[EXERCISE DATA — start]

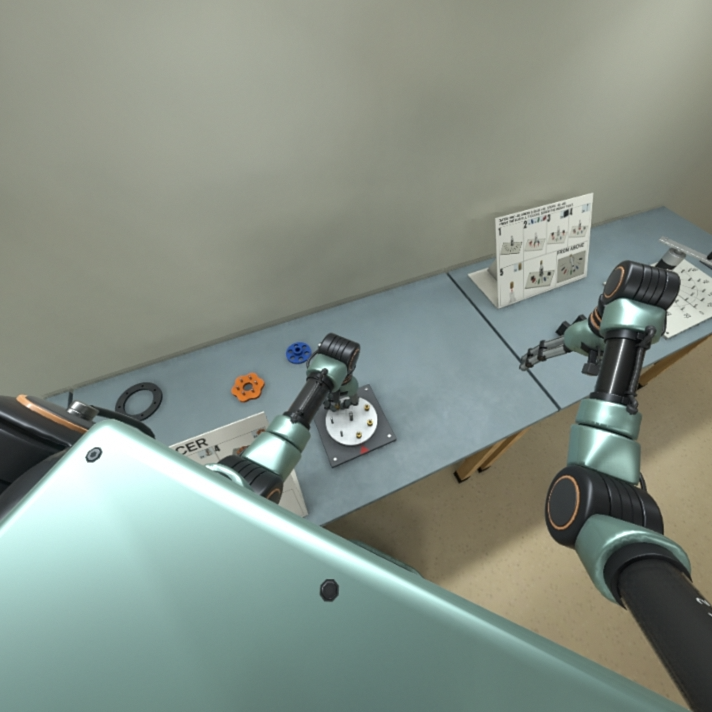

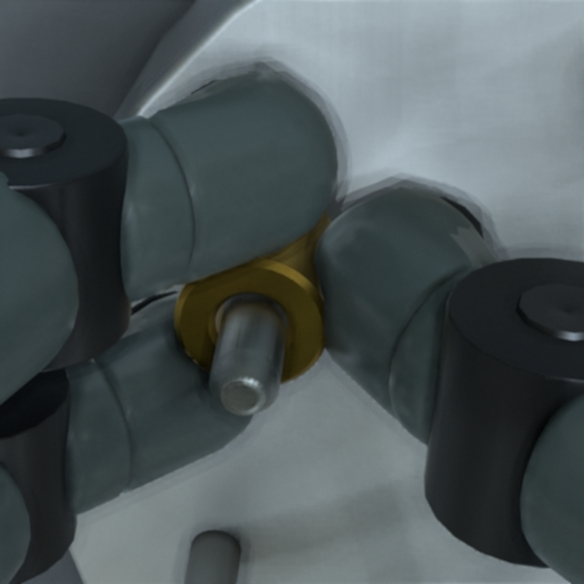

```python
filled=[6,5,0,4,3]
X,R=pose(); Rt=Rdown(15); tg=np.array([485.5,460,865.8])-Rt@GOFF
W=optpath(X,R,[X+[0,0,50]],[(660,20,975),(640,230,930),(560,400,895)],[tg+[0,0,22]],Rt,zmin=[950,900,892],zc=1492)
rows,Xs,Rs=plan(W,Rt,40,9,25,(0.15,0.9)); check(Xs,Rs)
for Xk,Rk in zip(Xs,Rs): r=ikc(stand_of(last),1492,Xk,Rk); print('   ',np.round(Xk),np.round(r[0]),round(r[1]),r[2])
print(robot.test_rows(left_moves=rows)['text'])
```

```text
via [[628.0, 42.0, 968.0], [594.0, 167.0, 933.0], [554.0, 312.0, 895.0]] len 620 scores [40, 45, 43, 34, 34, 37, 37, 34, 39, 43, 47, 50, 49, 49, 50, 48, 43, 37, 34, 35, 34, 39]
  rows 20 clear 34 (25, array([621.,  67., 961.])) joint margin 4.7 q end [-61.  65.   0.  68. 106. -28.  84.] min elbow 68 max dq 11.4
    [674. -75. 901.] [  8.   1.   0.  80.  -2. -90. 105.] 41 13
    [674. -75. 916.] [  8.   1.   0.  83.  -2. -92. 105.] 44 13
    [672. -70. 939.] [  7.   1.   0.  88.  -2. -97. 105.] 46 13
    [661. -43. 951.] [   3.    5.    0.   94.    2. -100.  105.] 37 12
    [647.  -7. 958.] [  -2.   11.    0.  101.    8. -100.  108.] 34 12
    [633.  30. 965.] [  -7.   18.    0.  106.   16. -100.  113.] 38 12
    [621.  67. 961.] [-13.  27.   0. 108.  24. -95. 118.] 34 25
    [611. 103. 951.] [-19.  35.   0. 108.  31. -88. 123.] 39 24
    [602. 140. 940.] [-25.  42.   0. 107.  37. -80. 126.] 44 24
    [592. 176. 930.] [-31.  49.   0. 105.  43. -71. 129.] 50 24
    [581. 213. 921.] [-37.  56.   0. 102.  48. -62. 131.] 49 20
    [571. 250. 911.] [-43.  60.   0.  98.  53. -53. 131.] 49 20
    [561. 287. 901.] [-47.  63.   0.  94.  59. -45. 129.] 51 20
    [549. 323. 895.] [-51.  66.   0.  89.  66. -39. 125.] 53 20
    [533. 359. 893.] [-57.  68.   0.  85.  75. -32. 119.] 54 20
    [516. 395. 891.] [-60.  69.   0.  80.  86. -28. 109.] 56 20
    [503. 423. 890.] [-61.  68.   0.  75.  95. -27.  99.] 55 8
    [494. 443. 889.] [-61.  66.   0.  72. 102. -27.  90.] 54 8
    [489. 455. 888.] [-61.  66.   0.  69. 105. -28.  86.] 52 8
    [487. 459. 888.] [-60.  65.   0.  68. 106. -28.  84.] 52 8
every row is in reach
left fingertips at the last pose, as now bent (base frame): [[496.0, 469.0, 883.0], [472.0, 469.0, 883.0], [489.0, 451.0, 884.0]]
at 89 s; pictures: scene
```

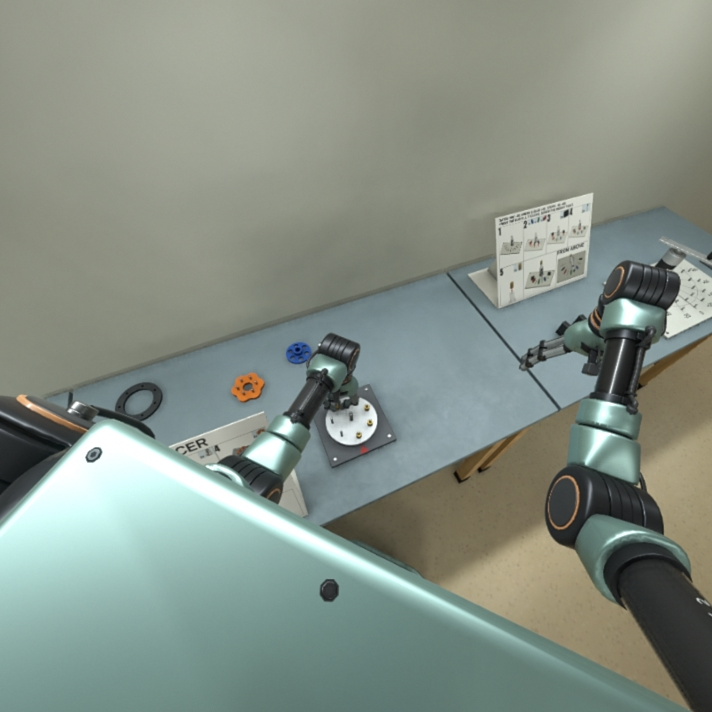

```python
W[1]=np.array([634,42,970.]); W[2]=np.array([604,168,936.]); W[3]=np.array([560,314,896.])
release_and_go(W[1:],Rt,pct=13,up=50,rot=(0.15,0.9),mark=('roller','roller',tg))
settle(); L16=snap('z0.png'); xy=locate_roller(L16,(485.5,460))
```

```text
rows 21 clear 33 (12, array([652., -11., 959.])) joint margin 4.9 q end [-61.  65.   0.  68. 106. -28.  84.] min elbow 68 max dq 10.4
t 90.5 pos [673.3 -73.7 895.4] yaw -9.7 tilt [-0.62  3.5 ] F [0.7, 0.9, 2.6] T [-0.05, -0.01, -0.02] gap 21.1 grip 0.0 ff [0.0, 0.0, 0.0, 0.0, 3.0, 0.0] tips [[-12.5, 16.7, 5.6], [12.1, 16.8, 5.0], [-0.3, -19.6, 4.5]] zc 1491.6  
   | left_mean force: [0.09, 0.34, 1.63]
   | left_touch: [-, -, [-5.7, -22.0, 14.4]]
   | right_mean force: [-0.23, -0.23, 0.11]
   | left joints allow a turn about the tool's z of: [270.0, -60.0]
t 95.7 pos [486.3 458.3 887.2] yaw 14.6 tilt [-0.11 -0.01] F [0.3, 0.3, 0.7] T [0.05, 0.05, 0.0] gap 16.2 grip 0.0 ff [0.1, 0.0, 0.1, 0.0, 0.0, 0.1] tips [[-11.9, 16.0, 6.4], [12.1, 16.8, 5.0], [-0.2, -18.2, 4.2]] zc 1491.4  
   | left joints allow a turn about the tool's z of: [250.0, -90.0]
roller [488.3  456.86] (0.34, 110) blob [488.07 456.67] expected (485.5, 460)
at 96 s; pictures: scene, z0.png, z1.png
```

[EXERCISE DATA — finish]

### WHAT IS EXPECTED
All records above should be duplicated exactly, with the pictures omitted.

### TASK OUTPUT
```python
filled=[6,5,0,4,3]
X,R=pose(); Rt=Rdown(15); tg=np.array([485.5,460,865.8])-Rt@GOFF
W=optpath(X,R,[X+[0,0,50]],[(660,20,975),(640,230,930),(560,400,895)],[tg+[0,0,22]],Rt,zmin=[950,900,892],zc=1492)
rows,Xs,Rs=plan(W,Rt,40,9,25,(0.15,0.9)); check(Xs,Rs)
for Xk,Rk in zip(Xs,Rs): r=ikc(stand_of(last),1492,Xk,Rk); print('   ',np.round(Xk),np.round(r[0]),round(r[1]),r[2])
print(robot.test_rows(left_moves=rows)['text'])
```

```text
via [[628.0, 42.0, 968.0], [594.0, 167.0, 933.0], [554.0, 312.0, 895.0]] len 620 scores [40, 45, 43, 34, 34, 37, 37, 34, 39, 43, 47, 50, 49, 49, 50, 48, 43, 37, 34, 35, 34, 39]
  rows 20 clear 34 (25, array([621.,  67., 961.])) joint margin 4.7 q end [-61.  65.   0.  68. 106. -28.  84.] min elbow 68 max dq 11.4
    [674. -75. 901.] [  8.   1.   0.  80.  -2. -90. 105.] 41 13
    [674. -75. 916.] [  8.   1.   0.  83.  -2. -92. 105.] 44 13
    [672. -70. 939.] [  7.   1.   0.  88.  -2. -97. 105.] 46 13
    [661. -43. 951.] [   3.    5.    0.   94.    2. -100.  105.] 37 12
    [647.  -7. 958.] [  -2.   11.    0.  101.    8. -100.  108.] 34 12
    [633.  30. 965.] [  -7.   18.    0.  106.   16. -100.  113.] 38 12
    [621.  67. 961.] [-13.  27.   0. 108.  24. -95. 118.] 34 25
    [611. 103. 951.] [-19.  35.   0. 108.  31. -88. 123.] 39 24
    [602. 140. 940.] [-25.  42.   0. 107.  37. -80. 126.] 44 24
    [592. 176. 930.] [-31.  49.   0. 105.  43. -71. 129.] 50 24
    [581. 213. 921.] [-37.  56.   0. 102.  48. -62. 131.] 49 20
    [571. 250. 911.] [-43.  60.   0.  98.  53. -53. 131.] 49 20
    [561. 287. 901.] [-47.  63.   0.  94.  59. -45. 129.] 51 20
    [549. 323. 895.] [-51.  66.   0.  89.  66. -39. 125.] 53 20
    [533. 359. 893.] [-57.  68.   0.  85.  75. -32. 119.] 54 20
    [516. 395. 891.] [-60.  69.   0.  80.  86. -28. 109.] 56 20
    [503. 423. 890.] [-61.  68.   0.  75.  95. -27.  99.] 55 8
    [494. 443. 889.] [-61.  66.   0.  72. 102. -27.  90.] 54 8
    [489. 455. 888.] [-61.  66.   0.  69. 105. -28.  86.] 52 8
    [487. 459. 888.] [-60.  65.   0.  68. 106. -28.  84.] 52 8
every row is in reach
left fingertips at the last pose, as now bent (base frame): [[496.0, 469.0, 883.0], [472.0, 469.0, 883.0], [489.0, 451.0, 884.0]]
at 89 s; pictures: scene
```


```python
W[1]=np.array([634,42,970.]); W[2]=np.array([604,168,936.]); W[3]=np.array([560,314,896.])
release_and_go(W[1:],Rt,pct=13,up=50,rot=(0.15,0.9),mark=('roller','roller',tg))
settle(); L16=snap('z0.png'); xy=locate_roller(L16,(485.5,460))
```

```text
rows 21 clear 33 (12, array([652., -11., 959.])) joint margin 4.9 q end [-61.  65.   0.  68. 106. -28.  84.] min elbow 68 max dq 10.4
t 90.5 pos [673.3 -73.7 895.4] yaw -9.7 tilt [-0.62  3.5 ] F [0.7, 0.9, 2.6] T [-0.05, -0.01, -0.02] gap 21.1 grip 0.0 ff [0.0, 0.0, 0.0, 0.0, 3.0, 0.0] tips [[-12.5, 16.7, 5.6], [12.1, 16.8, 5.0], [-0.3, -19.6, 4.5]] zc 1491.6  
   | left_mean force: [0.09, 0.34, 1.63]
   | left_touch: [-, -, [-5.7, -22.0, 14.4]]
   | right_mean force: [-0.23, -0.23, 0.11]
   | left joints allow a turn about the tool's z of: [270.0, -60.0]
t 95.7 pos [486.3 458.3 887.2] yaw 14.6 tilt [-0.11 -0.01] F [0.3, 0.3, 0.7] T [0.05, 0.05, 0.0] gap 16.2 grip 0.0 ff [0.1, 0.0, 0.1, 0.0, 0.0, 0.1] tips [[-11.9, 16.0, 6.4], [12.1, 16.8, 5.0], [-0.2, -18.2, 4.2]] zc 1491.4  
   | left joints allow a turn about the tool's z of: [250.0, -90.0]
roller [488.3  456.86] (0.34, 110) blob [488.07 456.67] expected (485.5, 460)
at 96 s; pictures: scene, z0.png, z1.png
```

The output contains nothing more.